The Lenox Hotel was built in 1900 by Lucias Boomer, the owner of New York's Waldorf Astoria, at a cost of $1.1 million. At eleven stories high, it once stood as the tallest building in Boston. The outside was constructed of white and red terra cotta bricks and the inside of the hotel was luxuriously appointed. The hotel is named after the family of Lady Sarah Lennox, a courtier of King George III, who ruled before and during the American Revolution. The Lenox was host to many celebrities, including Enrico Caruso, who arrived at The Lenox in his own private railroad car. The area next to The Lenox was a railroad station until the 1960s, allowing affluent guests to pull their railroad cars up to the hotel and walk right in. Judy Garland, who made The Lenox her home for three months in 1965, currently has one of the hotel's suites named in her honor. In 1963, the Saunders family acquired the hotel, and Roger Saunders was brought on as the general manager.

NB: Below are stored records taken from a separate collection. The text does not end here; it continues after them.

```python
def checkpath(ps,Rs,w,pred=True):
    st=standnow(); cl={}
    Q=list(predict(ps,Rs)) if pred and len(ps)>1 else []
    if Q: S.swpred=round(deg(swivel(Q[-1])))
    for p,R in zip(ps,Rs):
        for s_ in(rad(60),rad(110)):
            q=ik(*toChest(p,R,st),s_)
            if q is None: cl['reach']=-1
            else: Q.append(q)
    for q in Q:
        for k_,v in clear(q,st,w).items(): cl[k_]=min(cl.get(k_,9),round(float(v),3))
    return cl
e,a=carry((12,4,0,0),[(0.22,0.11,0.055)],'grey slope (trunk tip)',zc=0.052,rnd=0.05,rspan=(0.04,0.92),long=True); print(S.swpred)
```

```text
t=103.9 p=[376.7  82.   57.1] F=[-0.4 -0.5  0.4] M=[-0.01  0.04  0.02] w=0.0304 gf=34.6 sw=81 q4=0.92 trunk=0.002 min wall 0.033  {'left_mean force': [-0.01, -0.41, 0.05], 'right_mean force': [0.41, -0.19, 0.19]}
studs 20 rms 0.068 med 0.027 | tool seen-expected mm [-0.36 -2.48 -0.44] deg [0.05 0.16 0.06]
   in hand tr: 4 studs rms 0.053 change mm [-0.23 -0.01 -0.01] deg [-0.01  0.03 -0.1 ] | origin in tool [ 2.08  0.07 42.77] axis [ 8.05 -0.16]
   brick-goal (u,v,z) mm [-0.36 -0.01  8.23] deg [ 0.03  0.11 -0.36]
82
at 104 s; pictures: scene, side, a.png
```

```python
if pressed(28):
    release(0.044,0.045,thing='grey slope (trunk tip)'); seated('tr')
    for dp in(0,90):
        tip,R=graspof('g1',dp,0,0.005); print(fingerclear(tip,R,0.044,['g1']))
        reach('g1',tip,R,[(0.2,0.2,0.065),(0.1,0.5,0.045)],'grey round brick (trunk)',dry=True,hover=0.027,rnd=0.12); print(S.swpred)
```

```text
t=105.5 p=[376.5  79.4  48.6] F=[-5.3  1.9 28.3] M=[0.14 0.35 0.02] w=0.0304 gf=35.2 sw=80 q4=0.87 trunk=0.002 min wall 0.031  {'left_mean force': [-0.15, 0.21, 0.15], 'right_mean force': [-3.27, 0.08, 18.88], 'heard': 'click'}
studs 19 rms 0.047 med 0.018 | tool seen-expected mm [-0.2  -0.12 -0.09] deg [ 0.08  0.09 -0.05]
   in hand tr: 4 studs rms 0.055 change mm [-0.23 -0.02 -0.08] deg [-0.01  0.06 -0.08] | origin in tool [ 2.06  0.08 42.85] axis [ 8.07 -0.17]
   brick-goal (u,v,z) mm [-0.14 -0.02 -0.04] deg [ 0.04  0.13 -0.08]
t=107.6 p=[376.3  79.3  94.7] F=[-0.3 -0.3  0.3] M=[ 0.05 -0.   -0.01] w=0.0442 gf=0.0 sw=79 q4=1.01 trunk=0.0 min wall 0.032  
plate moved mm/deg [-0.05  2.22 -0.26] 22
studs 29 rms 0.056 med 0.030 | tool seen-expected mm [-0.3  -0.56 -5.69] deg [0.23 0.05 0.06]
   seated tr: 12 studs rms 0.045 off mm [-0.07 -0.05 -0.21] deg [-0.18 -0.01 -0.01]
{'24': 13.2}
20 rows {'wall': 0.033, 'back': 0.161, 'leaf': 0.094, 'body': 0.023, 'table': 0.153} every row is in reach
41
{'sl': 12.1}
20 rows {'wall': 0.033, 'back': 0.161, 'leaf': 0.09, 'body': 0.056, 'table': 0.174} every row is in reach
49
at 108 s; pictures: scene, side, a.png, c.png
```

The Lenox Hotel is located less than a block from the finish line of the Boston Marathon, held every year in April.

The hotel recently underwent a $35 million renovation. Some of the corner suites in the hotel still have functioning wood-burning fireplaces. It is one of the few known buildings left in the world with a functioning Cutler mail chute.

An Irish pub, Sweeney's, is part of the hotel property. It is accessed from Boylston Street. The pub was formerly known as Sólás for around twenty years.